This heterogeneous environment can create serious security risks. A malicious party may potentially compromise one of these components by using one of the external interfaces exposed by the vehicle. Once such a component is compromised, an attacker can use it as a stepping stone to other attack components. An attacker can thus compromise critical vehicle components such as the locking system, the braking system and the engine.

By compromising critical vehicle components, an attacker can potentially steal the car, cause serious damage to the car or its surroundings and even cause serious injury or death.

SUMMARY OF THE INVENTION

The present invention provides methods and systems for receiving a frame; determining whether the frame potentially affects correct operation of an automotive component; and taking protective action.

This document references terms that are used consistently or interchangeably herein. These terms, including variations thereof, are as follows:

A “computer” includes machines, computers and computing or computer systems (for example, physically separate locations or devices), servers, computer and computerized devices, processors, processing systems, computing cores (for example, shared devices), and similar systems, workstations, modules and combinations of the aforementioned. The aforementioned “computer” may be in various types, such as a personal computer (e.g., laptop, desktop, tablet computer), or any type of computing device, including mobile devices that can be readily transported from one location to another location e.g., smartphone, personal digital assistant (PDA), mobile telephone or cellular telephone).

A “server” is typically a remote computer or remote computer system, or computer program therein, in accordance with the “computer” defined above, that is accessible over a communications medium, such as a communications network or other computer network, including the Internet. A “server” provides services to, or performs functions for, other computer programs (and their users), in the same or other computers. A server may also include a virtual machine, a software based emulation of a computer.

An “application”, includes executable software, and optionally, any graphical user interfaces (GUI), through which certain functionality may be implemented.
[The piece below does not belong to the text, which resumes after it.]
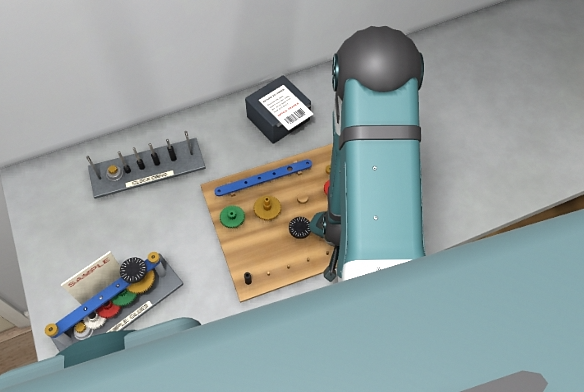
DETAILED DESCRIPTION OF THE INVENTION

The present invention may be embodied in a system, method or computer program product. Accordingly, aspects of the present invention may take the form of an entirely hardware embodiment, an entirely software embodiment (including firmware, resident software, micro-code) or an embodiment combining software and hardware aspects that may all generally be referred to herein as a “circuit,” “module” or “system.” Furthermore, aspects of the present invention may take the form of a computer program product embodied in one or more non-transitory computer readable (storage) medium(s) having computer readable program code embodied thereon.

Embodiments of the present invention provide for an in-vehicle protection system which is linked to a frame-switching device which receives and forwards every frame sent and received across the automotive communication network. In such an embodiment, upon encountering a suspicious frame the protection device may, for example, block frames in switching devices or raise notifications to an administrator.

However the invention may also be embodied, for example, in a passive monitoring device that is attached to the shared media bus or switched Ethernet that comprises the automotive communication network. In such an embodiment, the protection device may, for example, be unable to block frames, but may instead, for example, raise notifications to an administrator.

Alternatively, the invention may be embodied, for example, in a distributed fashion in multiple instances linked to frame-switching devices and/or passive monitors. In such an embodiment, the protection device may, for example, block frames in switching devices, and may, for example, raise notifications to an administrator from both the switching devices and passive monitors. In such embodiments, there may, for example, be information that is shared between the instances in a central data repository.

Reference is now made toFIG. 1, which shows an exemplary system environment including a plurality of automotive components110each equipped with an Ethernet Network Interface Controller (NIC)115linked by an Ethernet Cable120to a Network Interface Controller (NIC)130located on the in-vehicle protection appliance140. Each NIC of the in-vehicle protection appliance140is, for example, linked to an Ethernet switch180via an Ethernet connector160.

Alternatively, the in-vehicle protection appliance may, tar example, be collocated within an Ethernet switch, so that the uplink ports150and the swath ports170are replaced by a software interface. In this case, frames travel, for example, between the in-vehicle protection device and the switch over a software interface.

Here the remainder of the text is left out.